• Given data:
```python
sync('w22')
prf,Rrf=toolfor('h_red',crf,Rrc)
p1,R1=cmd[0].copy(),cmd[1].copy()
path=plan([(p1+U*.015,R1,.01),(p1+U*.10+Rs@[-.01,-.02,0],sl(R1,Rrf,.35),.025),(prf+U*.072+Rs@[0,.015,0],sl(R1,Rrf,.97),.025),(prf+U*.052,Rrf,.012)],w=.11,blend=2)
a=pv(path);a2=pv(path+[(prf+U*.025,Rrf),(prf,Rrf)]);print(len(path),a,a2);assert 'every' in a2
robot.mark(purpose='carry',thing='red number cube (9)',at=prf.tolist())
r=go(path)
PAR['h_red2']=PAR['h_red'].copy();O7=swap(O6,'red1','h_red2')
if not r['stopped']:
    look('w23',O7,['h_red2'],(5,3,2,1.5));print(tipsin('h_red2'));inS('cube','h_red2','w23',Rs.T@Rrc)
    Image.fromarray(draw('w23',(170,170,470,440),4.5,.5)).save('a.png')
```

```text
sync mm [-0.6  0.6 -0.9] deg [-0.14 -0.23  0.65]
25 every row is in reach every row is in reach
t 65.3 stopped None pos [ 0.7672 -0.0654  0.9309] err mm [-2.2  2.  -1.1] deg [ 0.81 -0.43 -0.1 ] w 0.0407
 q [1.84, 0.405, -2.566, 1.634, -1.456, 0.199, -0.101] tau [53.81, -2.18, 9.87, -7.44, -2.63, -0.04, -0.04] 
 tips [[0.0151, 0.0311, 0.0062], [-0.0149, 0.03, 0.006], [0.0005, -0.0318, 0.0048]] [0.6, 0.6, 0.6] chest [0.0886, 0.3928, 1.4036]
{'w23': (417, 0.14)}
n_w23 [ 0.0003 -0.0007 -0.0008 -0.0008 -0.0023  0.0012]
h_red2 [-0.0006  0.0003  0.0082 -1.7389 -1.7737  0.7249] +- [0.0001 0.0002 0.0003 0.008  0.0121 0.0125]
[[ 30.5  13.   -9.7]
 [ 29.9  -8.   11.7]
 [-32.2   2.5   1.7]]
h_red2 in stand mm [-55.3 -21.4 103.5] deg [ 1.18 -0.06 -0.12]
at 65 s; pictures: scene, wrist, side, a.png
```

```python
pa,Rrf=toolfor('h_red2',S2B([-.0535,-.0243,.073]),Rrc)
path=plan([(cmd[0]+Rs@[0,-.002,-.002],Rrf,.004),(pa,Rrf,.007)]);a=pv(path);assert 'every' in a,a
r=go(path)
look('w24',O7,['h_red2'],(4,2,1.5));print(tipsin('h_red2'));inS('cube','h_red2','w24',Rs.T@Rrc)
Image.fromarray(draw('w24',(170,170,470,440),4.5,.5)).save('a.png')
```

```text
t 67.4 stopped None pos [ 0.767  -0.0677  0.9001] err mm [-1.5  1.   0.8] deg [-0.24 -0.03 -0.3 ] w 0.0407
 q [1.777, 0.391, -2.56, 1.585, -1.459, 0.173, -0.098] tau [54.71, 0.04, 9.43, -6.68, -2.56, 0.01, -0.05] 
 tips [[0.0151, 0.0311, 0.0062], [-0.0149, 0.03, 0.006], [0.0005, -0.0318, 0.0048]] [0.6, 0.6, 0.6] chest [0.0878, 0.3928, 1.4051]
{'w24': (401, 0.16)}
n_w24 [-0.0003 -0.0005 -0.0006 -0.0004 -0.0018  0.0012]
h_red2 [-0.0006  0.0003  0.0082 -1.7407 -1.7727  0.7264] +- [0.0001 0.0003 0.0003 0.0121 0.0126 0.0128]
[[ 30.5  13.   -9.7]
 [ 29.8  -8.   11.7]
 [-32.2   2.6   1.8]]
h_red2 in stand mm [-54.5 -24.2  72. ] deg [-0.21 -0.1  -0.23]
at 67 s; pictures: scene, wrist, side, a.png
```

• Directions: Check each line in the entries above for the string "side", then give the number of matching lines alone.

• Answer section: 2